Administration of sodium and potassium as therapeutic aids has to be guided by these findings. Isotonic saline appears to be adequate as a replacement product but it is useless to administer it only because hyponatremia exists, except if this hyponatremia results from a quantitative insufficiency, as in excessive perspiration. The problem to be considered is how to restore the normal bond for the cation at its proper level. Often, what is needed is chloride ions for sodium, not more sodium. Similarly, with hyperkalemia, if it exists in cases of type D offbalance, it is not the hyperkalemia which has to be directly attacked; efforts must be made to have potassium again normally fixed in its own cellular compartment. The use of glucose, insulin and ACTH seems to accomplish this for potassium. While administration of potassium in cases of cancer with hypokalemia possibly produces some immediate subjective improvement, it is constantly followed by an exacerbation of tumor growth as long as it does not correspond to a quantitative deficiency. In cases where this potassium quantitative deficiency can be eliminated as the cause of hypokalemia, beneficial results are obtained through administration of agents such as magnesium sulfate or calcium salts.

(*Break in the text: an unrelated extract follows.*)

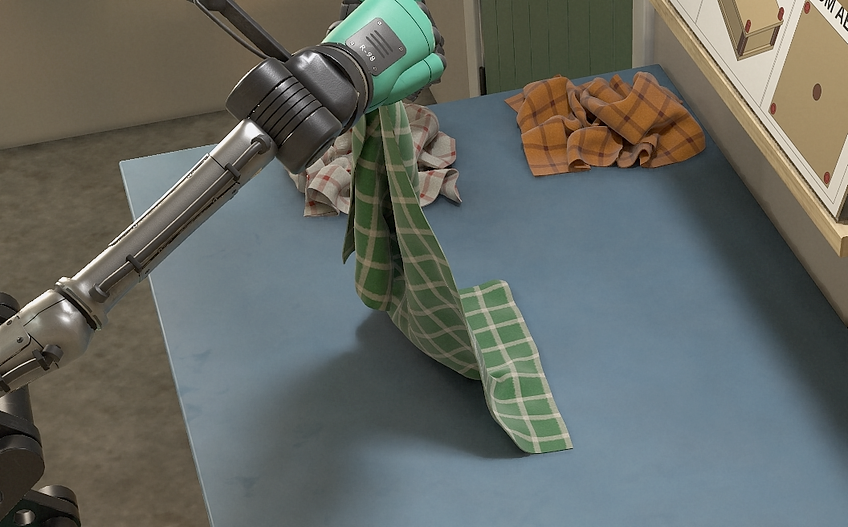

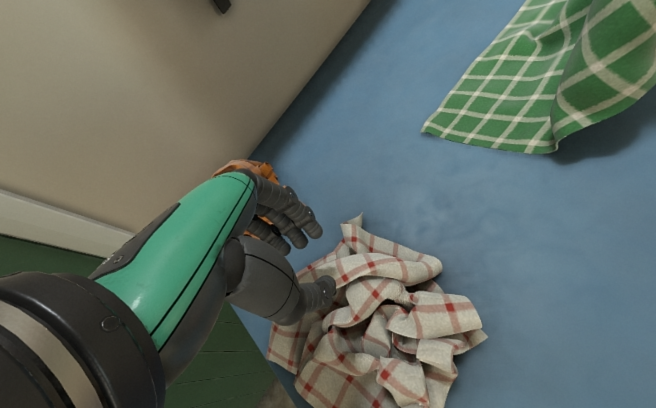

Searching for a cation that might compete with potassium and sodium, we first chose ammonium. Theoretically, it seemed to be a likely choice since it penetrates into the cell and nucleus with ease. In the pharmacology of ammonium, the missing link is the factor or factors—the substances and conditions—which determine the role of this cation in the nuclear compartment. Ammonium proved valueless because it was taken up by the liver and transformed into urea. Therefore, we resorted to the use of another monovalent cation of the same homotropic 1A series but with a higher atomic weight, rubidium. This cation is very similar to ammonium ion. Rubidium and ammonium, in nitrates, sulfates and especially in double sulfates of aluminum or magnesium, are isomorphic. We tried rubidium salts in animals and found them to have a very low degree of toxicity.

In order to study its influence upon sodium and water retention in lesions in which fatty acids predominate, we administered 1-2 cc. of a 5% rubidium chloride solution in water, two or three times daily. In several cases, this caused diuresis and significant reduction in edema. With the idea of having rubidium act at the nuclear levels, we considered the use of rubidium compounds with anions that seem to intervene at these levels. Rubidium nucleinate was prepared and 1-2 cc. of a 10% solution in water administered to subjects two to three times daily. Although these studies are not yet sufficiently advanced to permit any conclusions to be drawn, it seems that the rubidium salts may be useful in cases of intractable edema related to a local condition.

These studies of the distribution of cations at different levels of organization appear to be extremely important if we want to reach cellular and especially nuclear levels with cations, particularly as radio active isotopes. We tried to go still further and utilize heavier cations. Experiments with cesium salts seem to present more difficulties, at least for the present, because of the insolubility resulting from the high atomic weight of this element.

In the VI B series, we know little about chromium. Molybdenum appears to be an active agent. The influence exerted by molybdenum is neutralized by the action of methionine, with its active thiol group. Excess of molybdenum found in some pastures induces a deficiency in copper and calcium in animals followed by osteomalacy and bone fractures, just as it induces low fertility. (174) The antagonism between these elements is shown by the inhibitory effect of ammonium molybdate upon oxidase activity of ceruloplasmin, the form in which copper is bound to protein in blood serum. (175)

The anti D effect of molybdenum is especially marked in microbes, in which it induces morphological and tinctorial changes. Bac. anthracis treated with ammonium molybdate shows a cocciform change and abnormally intensive Gram positive staining.